By not releasing such inmates, said Sen. Nozzolio, the corrections
chair, ''We're keeping our streets safer.'' He said inmates
were let out too easily under prior ''revolving-door" policies
that virtually guaranteed inmates would return to prison.
Not anymore, apparently.
- In fiscal year 1994 -- around the time crime began to drop
in the state -- 60 percent of inmates who came up for parole
for the first time were released. By 1999, that proportion
dropped to 40 percent.
- One in five convicted murderers were let go in 1994; last
year, one in 20 was. Ironically, murderers have the lowest
prison return rate: 19 percent of those released in 1994 came
back within three years; 44 percent of all inmates did.
Those numbers add up to real dollars. At $29,678 per inmate
per year, it will cost the state almost $120 million to keep
the 4,000 additional inmates denied parole last year as compared
to five years ago. And most get a two-year "hit," as inmates
call it.
There is evidence to suggest that the extra time provides
no real benefit. An analysis of 325 studies by researchers
at the University of Cincinnati and the University of New
Brunswick, in Canada, actually suggested the opposite: inmates
returned to prison at slightly greater rates as prison sentences
lengthened.
''It won't have any deterrent effects and it is an extremely
costly option,'' said the study's prime author, Dr. Paul Gendreau,
referring to longer terms served.
And people are indeed serving longer terms.
1995 law changed things
In 1995, the state Legislature instituted fixed sentences
without the possibility of parole for two-time violent-felony
offenders. In 1998, it did the same for all violent offenders,
a move that assured the state tens of millions of dollars
in federal prison building aid and made inmates serve at least
85 percent of their sentences. The average time served in
state prison for violent crimes has risen 30 percent since
1995, state figures show.
As the possibility for parole is diminished, reform advocates
say, prisoners become demoralized.
"It embitters people who are incarcerated rather than changing
them,'' said Edward Hammock, a parole board commissioner from
1976 to 1984 and now a parole attorney. "You can be as good
as you want to be, but you're not going to get home any sooner,
so why bother?"
Hammock said he believes the board is violating the parole
law, which holds that it will consider a prisoner's institutional
record, efforts at self-improvement and crime in determining
whether to release. Instead, he and others said, the board
considers only the "nature of the crime."
Parolees' crimes noted
But Lapp, the state's chief criminal justice adviser, said,
"This is not a cookie-cutter approach. People should consider
what the cookie-cutter approach was (during prior administrations)
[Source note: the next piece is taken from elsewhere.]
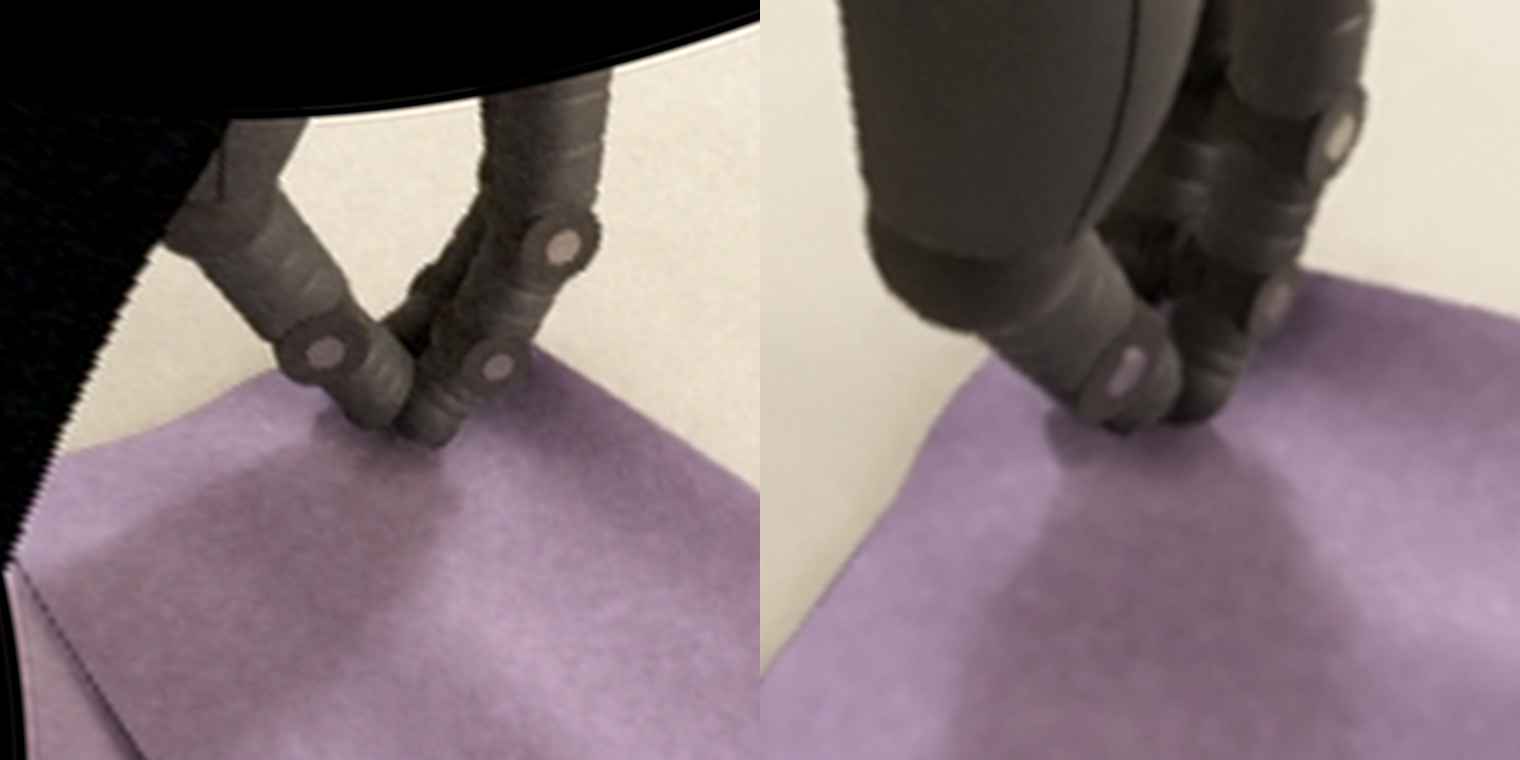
when 60 percent of violent offenders were being let out. A
lot of lives were lost. People were hurt."
Releasing inmates without parole won't stop them from committing
crimes, advocates say. Under parole, the board is held responsible
for release and oversight of parolees, including curfews,
prohibition against alcohol and drugs, employment monitoring
and unannounced visits to homes.
The California prison system, which had eliminated parole,
had no choice but to release Richard Allen Davis, the man
who later murdered 12-year-old Polly Klaas. While the murder
may have occurred in any event, parole advocates say he would
have been monitored if a parole system was in place.
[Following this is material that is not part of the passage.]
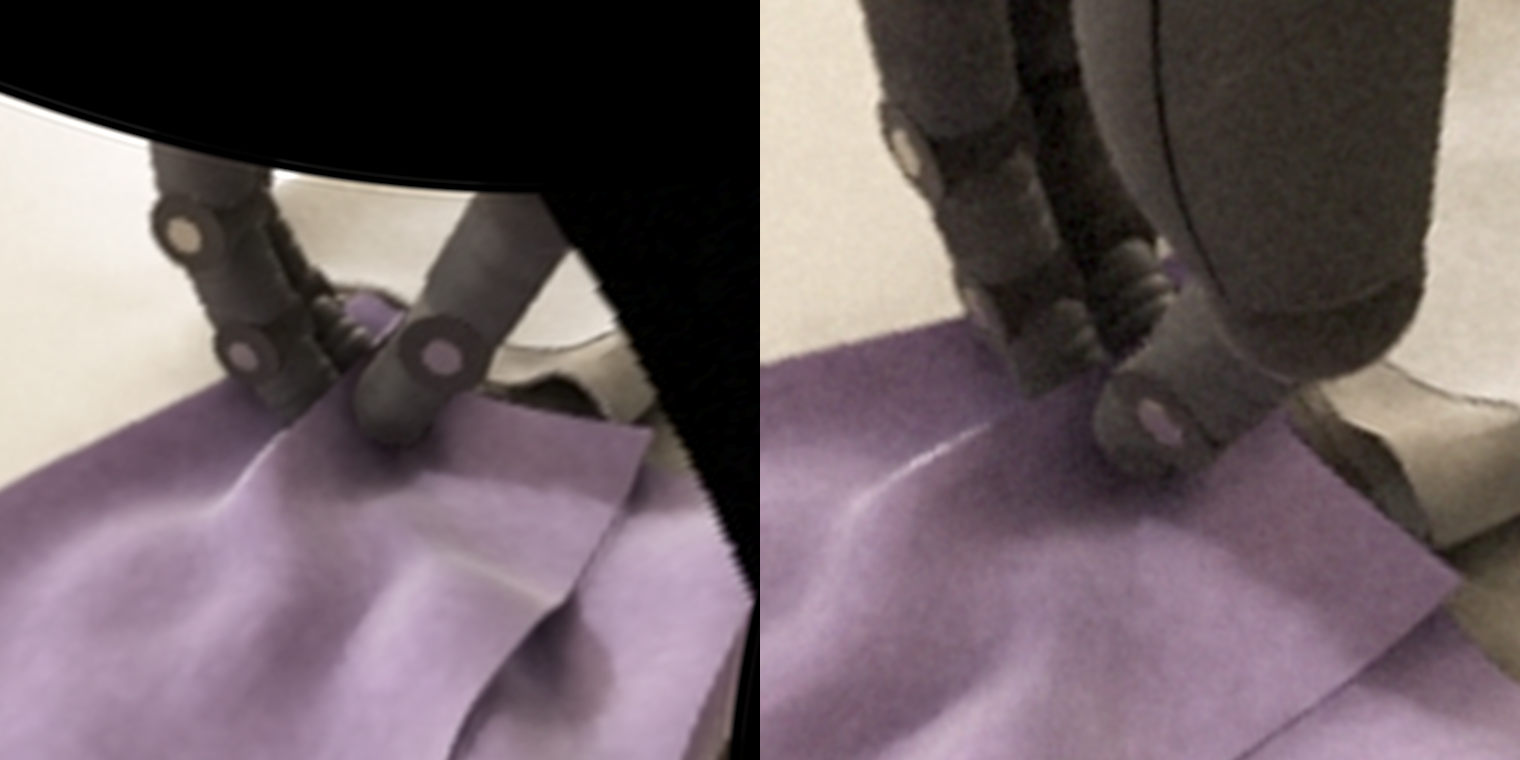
To address the supervision issue, New York's no-parole sentencing
structure includes both a fixed prison sentence and a period
of "post-release supervision," both set by the sentencing
judge.
Abadinsky, whose book on parole is in its seventh edition,
said such systems haven't worked without a parole board to
answer for the parolees' crimes. "There's no incentive to
put money into it because no one is responsible," he said.
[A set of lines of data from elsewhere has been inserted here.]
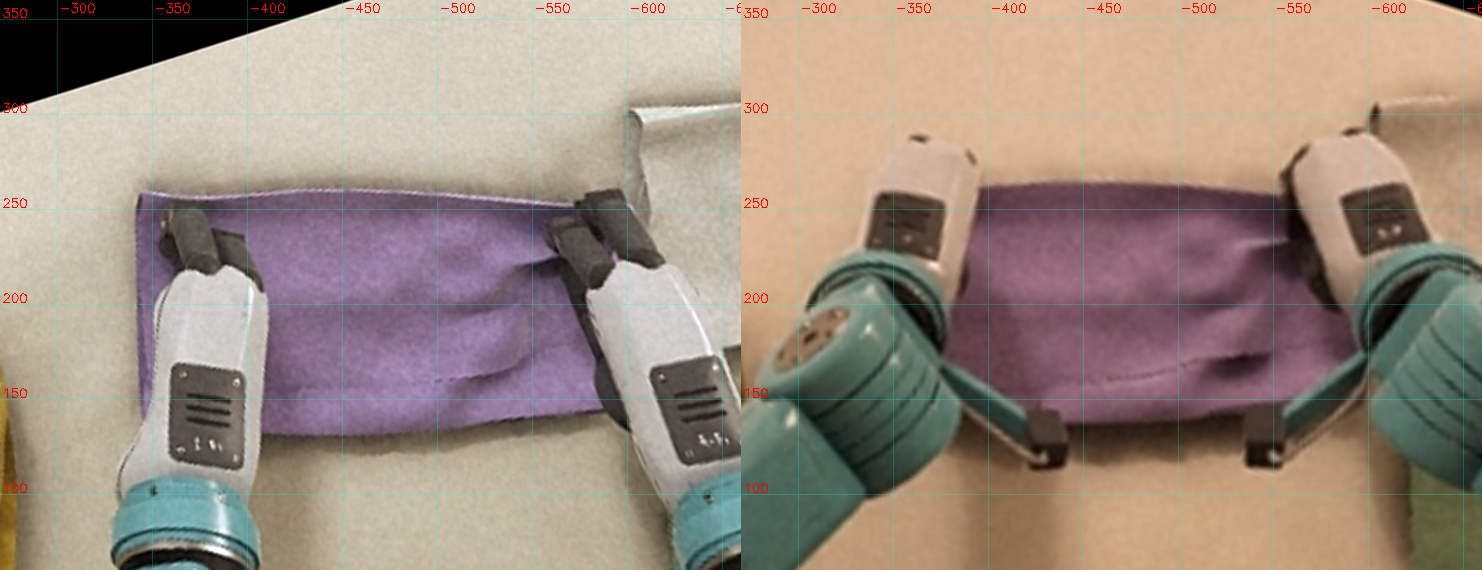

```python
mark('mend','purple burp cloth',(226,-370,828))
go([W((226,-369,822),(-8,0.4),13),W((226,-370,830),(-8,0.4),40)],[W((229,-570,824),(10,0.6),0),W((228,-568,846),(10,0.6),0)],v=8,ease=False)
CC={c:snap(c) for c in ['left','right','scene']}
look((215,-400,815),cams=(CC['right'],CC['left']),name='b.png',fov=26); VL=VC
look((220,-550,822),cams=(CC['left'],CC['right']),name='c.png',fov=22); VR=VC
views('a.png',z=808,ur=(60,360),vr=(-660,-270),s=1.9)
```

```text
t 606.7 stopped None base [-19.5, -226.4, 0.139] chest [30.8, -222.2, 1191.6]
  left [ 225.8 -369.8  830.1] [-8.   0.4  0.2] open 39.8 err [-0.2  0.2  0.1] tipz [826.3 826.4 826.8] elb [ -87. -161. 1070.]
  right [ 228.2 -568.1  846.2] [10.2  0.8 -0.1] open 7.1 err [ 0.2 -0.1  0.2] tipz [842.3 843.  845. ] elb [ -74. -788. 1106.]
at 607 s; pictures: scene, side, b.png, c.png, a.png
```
"It's a real mistake,'' agreed Jeffords, the parole union
head. ''Prison populations skyrocket. Crime figures don't
change. Everybody -- every human being -- has to work toward
something. ... (Without that), what do I have when the guy
gets out on the street?"
But Lapp maintained that the promise of release after 85
percent of the term is served is enough to assure inmate cooperation
and rehabilitation.
Too her, however, that is secondary.